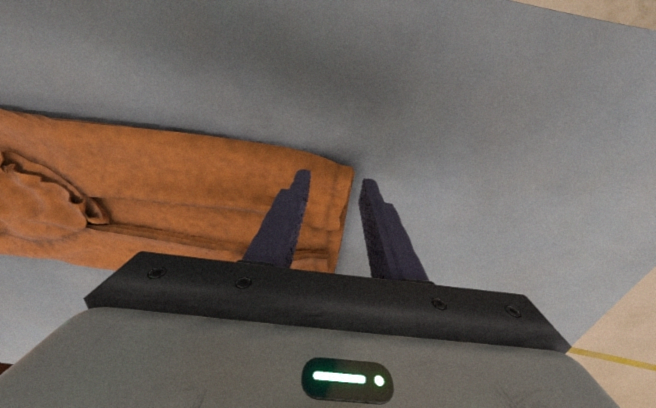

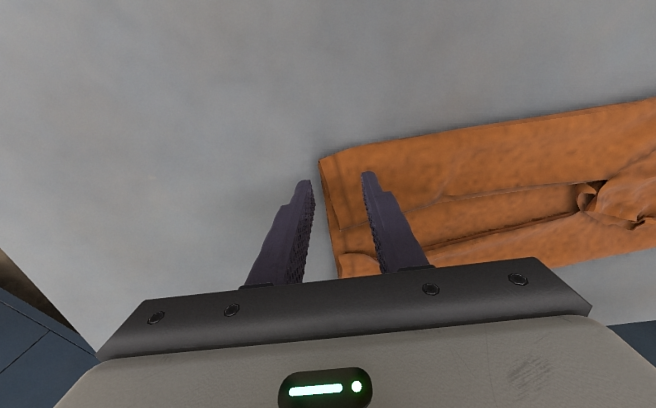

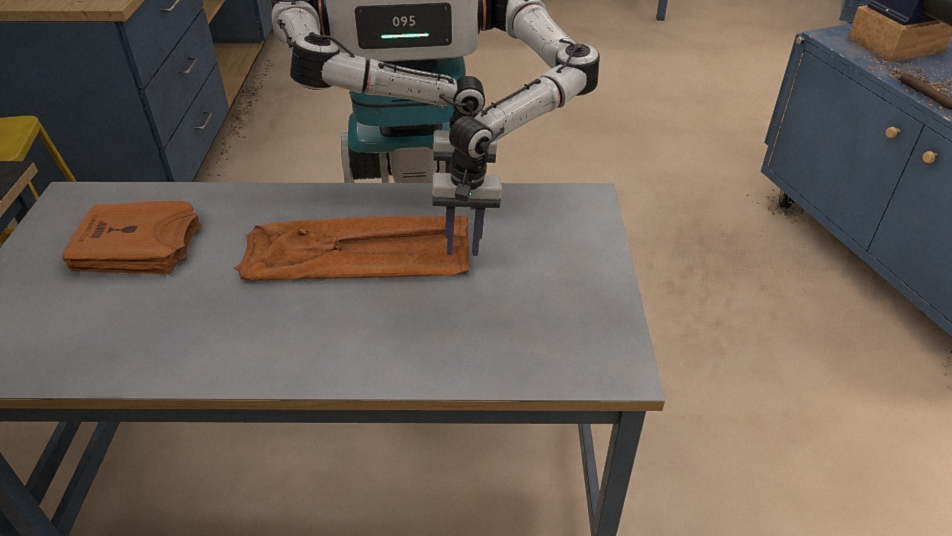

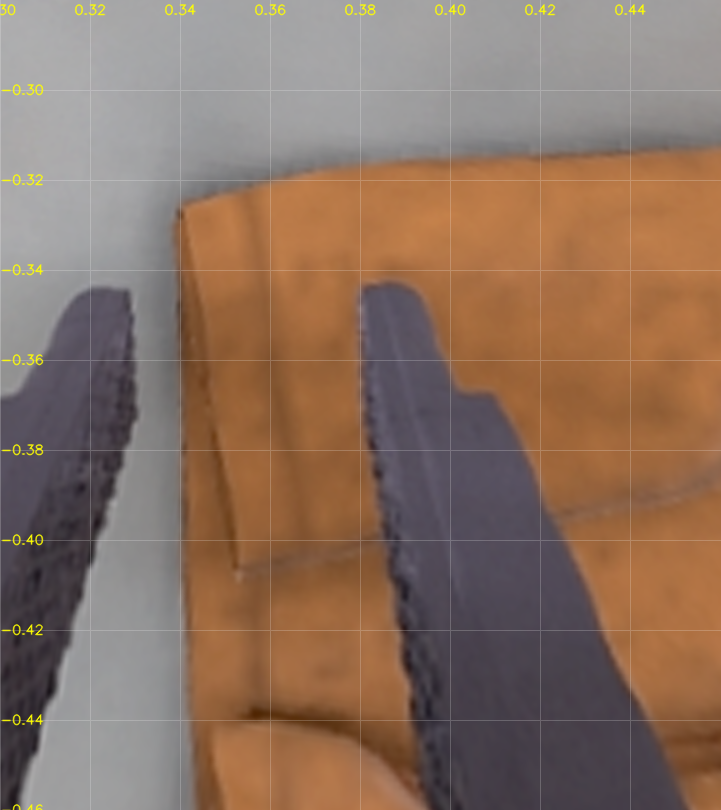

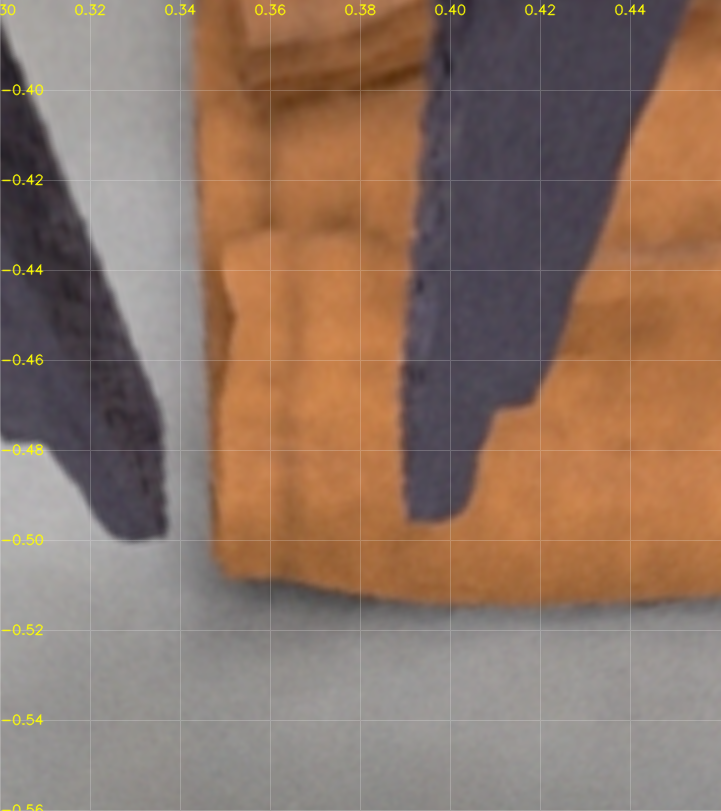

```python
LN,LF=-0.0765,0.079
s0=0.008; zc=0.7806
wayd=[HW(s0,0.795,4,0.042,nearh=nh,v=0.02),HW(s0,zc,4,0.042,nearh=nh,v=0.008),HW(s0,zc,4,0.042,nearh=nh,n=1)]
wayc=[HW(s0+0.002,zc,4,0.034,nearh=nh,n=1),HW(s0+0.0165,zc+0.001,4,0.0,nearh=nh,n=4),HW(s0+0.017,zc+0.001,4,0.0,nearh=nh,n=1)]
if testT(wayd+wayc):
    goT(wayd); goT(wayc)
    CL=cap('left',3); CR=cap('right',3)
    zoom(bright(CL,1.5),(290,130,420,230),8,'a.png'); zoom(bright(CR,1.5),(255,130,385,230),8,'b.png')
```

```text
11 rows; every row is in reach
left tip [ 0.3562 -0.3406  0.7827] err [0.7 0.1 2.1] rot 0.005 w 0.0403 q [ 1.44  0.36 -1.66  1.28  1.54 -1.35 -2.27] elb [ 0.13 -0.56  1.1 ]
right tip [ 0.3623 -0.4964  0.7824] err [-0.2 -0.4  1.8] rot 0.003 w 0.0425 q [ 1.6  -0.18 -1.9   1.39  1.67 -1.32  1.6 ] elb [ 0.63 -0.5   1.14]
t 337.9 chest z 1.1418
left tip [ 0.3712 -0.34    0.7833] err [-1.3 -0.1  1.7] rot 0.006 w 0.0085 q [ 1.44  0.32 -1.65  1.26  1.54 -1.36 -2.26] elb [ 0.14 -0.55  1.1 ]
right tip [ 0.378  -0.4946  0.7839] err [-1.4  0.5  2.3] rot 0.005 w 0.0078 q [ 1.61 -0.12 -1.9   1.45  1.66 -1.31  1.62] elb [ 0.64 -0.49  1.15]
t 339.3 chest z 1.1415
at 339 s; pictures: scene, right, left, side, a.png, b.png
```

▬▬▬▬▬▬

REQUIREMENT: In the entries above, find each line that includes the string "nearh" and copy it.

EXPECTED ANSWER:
wayd=[HW(s0,0.795,4,0.042,nearh=nh,v=0.02),HW(s0,zc,4,0.042,nearh=nh,v=0.008),HW(s0,zc,4,0.042,nearh=nh,n=1)]
wayc=[HW(s0+0.002,zc,4,0.034,nearh=nh,n=1),HW(s0+0.0165,zc+0.001,4,0.0,nearh=nh,n=4),HW(s0+0.017,zc+0.001,4,0.0,nearh=nh,n=1)]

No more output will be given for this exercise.